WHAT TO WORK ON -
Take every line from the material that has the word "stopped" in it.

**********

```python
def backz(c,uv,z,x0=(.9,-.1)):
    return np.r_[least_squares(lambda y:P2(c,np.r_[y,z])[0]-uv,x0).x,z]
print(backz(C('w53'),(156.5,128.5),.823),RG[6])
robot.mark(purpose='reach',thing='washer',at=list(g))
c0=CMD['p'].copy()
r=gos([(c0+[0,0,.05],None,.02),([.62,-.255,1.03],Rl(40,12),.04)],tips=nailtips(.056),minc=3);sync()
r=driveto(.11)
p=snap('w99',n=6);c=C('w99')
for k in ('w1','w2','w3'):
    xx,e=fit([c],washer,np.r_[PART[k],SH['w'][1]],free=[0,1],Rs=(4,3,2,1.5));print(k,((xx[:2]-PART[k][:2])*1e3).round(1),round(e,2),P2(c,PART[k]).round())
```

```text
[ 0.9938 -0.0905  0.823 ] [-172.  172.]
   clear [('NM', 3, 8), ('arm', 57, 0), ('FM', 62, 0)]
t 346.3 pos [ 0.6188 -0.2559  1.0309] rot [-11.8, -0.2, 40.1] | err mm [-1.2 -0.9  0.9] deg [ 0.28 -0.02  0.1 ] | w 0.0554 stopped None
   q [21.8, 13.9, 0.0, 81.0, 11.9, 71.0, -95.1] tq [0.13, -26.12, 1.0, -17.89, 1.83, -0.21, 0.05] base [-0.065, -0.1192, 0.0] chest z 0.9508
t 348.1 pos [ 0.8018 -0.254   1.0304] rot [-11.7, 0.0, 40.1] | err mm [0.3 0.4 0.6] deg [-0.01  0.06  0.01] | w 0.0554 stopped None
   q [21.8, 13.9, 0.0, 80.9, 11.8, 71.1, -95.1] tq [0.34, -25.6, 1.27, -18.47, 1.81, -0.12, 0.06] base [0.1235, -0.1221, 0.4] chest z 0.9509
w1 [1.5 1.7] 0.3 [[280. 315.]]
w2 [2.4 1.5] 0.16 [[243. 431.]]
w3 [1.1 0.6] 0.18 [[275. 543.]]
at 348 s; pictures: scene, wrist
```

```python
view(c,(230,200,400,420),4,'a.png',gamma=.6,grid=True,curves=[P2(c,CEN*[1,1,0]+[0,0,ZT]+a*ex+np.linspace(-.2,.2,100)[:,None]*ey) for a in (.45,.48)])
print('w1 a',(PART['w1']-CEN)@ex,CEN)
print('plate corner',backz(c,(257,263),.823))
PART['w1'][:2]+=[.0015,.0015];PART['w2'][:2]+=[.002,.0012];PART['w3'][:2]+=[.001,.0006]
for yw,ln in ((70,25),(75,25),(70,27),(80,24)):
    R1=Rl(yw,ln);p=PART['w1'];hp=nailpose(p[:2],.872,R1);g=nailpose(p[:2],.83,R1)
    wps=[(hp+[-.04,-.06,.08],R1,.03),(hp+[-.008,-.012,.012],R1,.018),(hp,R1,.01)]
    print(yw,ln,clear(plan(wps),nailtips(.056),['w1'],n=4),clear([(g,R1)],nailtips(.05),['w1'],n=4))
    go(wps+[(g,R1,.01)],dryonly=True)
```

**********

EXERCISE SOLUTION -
t 346.3 pos [ 0.6188 -0.2559  1.0309] rot [-11.8, -0.2, 40.1] | err mm [-1.2 -0.9  0.9] deg [ 0.28 -0.02  0.1 ] | w 0.0554 stopped None
t 348.1 pos [ 0.8018 -0.254   1.0304] rot [-11.7, 0.0, 40.1] | err mm [0.3 0.4 0.6] deg [-0.01  0.06  0.01] | w 0.0554 stopped None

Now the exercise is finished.